Cela m’interroge à double titre. D’abord parce que j’accompagne moi-même des personnes qui parfois me disent coach, ce que je ne suis pas. D’ailleurs c’est noté sur mon site.
Et puis aussi parce que dans notre métier de chirurgien-dentiste, on est nombreux à faire appel aux coaches.

Dans les situations d’épuisement professionnel qui mènent au burn-out, je retrouve toujours un facteur déclenchant important : une multitude d’injonctions à la perfection.
Les injonctions, ce sont toutes ces petites phrases, dites ou seulement pensées, que l’on se répète ou qui nous sont répétées, pour guider nos actes et nos décisions.

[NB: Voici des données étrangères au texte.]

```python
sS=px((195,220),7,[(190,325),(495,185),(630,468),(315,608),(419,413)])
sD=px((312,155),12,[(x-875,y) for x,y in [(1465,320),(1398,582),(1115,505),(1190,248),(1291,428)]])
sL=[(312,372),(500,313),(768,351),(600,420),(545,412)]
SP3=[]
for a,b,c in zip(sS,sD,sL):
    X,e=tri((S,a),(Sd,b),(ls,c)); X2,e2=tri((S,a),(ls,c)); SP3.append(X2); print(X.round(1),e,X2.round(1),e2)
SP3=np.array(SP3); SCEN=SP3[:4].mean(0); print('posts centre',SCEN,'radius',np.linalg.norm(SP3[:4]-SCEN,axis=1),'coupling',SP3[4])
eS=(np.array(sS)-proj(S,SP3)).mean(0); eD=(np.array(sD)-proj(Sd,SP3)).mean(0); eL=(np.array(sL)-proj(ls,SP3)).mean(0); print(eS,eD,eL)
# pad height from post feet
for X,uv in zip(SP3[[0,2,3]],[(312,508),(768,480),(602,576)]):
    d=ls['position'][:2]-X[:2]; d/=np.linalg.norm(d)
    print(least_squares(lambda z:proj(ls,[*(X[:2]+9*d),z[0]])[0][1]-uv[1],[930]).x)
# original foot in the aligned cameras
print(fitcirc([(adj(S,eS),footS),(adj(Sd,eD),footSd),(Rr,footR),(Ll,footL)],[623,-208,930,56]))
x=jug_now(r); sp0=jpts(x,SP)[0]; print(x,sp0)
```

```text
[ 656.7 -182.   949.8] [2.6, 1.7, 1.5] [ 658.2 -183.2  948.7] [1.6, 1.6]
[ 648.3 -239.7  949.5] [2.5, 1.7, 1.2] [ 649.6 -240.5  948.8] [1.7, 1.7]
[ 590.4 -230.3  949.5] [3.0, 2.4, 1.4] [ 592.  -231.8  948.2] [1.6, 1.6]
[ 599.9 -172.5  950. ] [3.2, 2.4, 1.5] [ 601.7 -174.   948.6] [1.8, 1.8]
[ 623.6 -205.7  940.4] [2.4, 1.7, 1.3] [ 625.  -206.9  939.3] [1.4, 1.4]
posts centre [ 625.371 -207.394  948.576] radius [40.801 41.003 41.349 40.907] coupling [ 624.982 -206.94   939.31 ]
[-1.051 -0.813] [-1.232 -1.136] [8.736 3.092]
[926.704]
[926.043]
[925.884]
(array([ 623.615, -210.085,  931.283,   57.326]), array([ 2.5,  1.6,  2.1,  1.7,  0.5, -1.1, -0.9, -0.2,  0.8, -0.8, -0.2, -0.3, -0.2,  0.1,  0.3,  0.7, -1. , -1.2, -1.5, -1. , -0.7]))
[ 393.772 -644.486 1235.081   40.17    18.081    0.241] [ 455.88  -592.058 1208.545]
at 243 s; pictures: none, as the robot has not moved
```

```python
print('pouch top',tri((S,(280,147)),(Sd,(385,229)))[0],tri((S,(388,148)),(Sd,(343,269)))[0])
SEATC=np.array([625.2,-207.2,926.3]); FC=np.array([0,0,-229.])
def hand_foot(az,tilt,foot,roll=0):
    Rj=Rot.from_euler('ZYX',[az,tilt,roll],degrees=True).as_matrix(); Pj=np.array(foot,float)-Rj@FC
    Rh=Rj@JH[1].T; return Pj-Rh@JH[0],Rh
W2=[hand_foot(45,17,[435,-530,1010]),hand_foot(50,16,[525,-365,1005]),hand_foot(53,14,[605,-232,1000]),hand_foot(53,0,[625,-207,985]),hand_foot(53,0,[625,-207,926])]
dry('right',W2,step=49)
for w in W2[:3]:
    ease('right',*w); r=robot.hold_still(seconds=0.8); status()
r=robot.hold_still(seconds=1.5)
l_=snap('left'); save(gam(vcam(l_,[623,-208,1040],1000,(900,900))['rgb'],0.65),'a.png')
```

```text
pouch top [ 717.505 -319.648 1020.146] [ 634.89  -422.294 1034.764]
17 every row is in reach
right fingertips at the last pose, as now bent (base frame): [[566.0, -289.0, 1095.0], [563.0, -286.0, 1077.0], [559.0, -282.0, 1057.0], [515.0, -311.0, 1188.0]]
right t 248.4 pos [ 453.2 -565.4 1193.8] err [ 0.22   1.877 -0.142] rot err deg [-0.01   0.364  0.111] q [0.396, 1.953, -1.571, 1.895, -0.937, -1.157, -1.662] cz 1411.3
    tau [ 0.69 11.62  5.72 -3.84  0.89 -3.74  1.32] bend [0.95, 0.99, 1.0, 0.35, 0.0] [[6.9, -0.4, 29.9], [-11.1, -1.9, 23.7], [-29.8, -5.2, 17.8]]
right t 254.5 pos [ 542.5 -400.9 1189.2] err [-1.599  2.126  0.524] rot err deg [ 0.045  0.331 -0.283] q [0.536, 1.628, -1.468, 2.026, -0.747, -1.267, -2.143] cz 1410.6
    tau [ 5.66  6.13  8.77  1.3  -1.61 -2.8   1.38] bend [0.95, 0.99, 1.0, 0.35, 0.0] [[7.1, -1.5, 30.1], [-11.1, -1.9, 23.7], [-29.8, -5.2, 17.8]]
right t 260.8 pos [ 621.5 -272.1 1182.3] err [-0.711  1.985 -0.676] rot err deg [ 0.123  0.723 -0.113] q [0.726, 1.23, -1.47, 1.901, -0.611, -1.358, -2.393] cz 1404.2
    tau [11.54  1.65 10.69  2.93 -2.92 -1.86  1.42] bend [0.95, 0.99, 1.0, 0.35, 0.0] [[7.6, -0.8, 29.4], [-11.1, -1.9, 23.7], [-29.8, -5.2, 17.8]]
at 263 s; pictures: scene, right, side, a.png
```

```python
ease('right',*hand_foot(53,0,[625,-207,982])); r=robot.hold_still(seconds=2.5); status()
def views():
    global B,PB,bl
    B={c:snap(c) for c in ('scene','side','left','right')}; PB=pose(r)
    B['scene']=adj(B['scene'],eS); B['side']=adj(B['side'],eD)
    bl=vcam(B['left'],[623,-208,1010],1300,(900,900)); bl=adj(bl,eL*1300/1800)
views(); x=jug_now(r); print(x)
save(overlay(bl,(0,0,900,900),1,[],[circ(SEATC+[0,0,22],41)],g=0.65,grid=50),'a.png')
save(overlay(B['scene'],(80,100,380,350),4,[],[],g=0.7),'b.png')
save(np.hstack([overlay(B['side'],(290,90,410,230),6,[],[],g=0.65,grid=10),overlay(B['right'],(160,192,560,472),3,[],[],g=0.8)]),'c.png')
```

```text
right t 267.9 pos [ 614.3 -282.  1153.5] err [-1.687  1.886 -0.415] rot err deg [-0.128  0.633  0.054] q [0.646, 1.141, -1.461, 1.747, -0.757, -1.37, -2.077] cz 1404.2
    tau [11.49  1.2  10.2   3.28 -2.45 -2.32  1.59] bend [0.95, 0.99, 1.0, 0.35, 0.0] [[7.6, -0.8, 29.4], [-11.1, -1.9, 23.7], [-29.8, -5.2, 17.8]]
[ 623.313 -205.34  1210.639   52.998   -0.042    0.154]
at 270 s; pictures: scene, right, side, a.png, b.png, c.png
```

L’injonction à la perfection:
une constante en cas de burn-out

En voici quelques exemples:
  • La première, celle à laquelle tous ceux qui sont conventionnés sont confrontés
Soignez avec les données acquises de la science et facturez à perte les soins de base qui sont le coeur de votre métier….
  • Celles qu’on se dit à soi-même
– Il faut que je réussisse dans ma vie, je n’ai pas fait tout ça pour rien !
– Je ne peux pas décevoir mes parents, je dois faire mieux !
– Il n’est pas question de réduire mon niveau de vie, je dois augmenter encore mon chiffre !
– Je ne  peux pas perdre la face devant les autres, il faut que je tienne !
– Ok, je vois peu mes enfants alors à la maison je veux être un parent parfait !
  • Celles qu’on s’inflige sans s’en rendre compte, parce que soigner c’est une vocation, c’est un sacerdoce, se sacrifier c’est noble
Je tire sur mes vertèbres, tant pis, je tiens le capteur en bouche avec mes doigts, je ne m’éloigne pas quand on déclenche le tir, j’oublie de respirer, je n’en peux plus mais je prends sur moi, je n’ai pas le droit de dire non, je vais encore bosser gratuitement !
  • Celles qui sont incontournables :
Maintenant que je suis endetté, je n’ai plus le choix !
  • Celles des coaches professionnels, auxquelles il est impossible de désobéir, parce que leur méthode ça marche, parce que je me suis engagé dans cette voie, parce que ça m’a coûté cher, parce que je ne peux plus faire marche arrière
Remettez-vous en question !
Gagnez en efficience!
Soyez irréprochables!
Motivez votre équipe!
Répondez à vos avis Google!
Répondez au téléphone avant la quatrième sonnerie!
Expliquez vos plans de traitement!
  • Celles des coaches de vie, de développement personnel

Pensez positif!
N’abandonnez jamais!
Soyez forts!
Vos pensées créent votre avenir!
Devenez la meilleure version de vous-même!
Maîtrisez vos émotions!
Croyez en vous-même!

Bref, une profusion d’ordres, rédigés à l’impératif, du toujours plus et encore plus, à grand renfort de points d’exclamation, une recette pour réussir avec certitude, qui que vous soyez.

PAUSE

ON SOUFFLE…

Et si on prenait un peu le temps de vivre? De lâcher toutes ces injonctions, avant d’être épuisé?
Combien de posts Facebook, Linkedin, Instagram, de « mèmes » teintés de luxe, rêve, exotisme, sérénité pour vous faire miroiter un ailleurs magnifique, dans un monde à votre portée, pourvu que vous suiviez les consignes…?
Si nous revenions dans le réel?
Dans ce monde réel, chacun de nous est différent des autres, dans un contexte différent, avec des facilités ou des déficiences différentes, avec ses forces et ses vulnérabiltiés, ses besoins et ses aspirations, son passé, son entourage…
Qui nous donnera le droit de naviguer à notre propre rythme, sinon nous-même?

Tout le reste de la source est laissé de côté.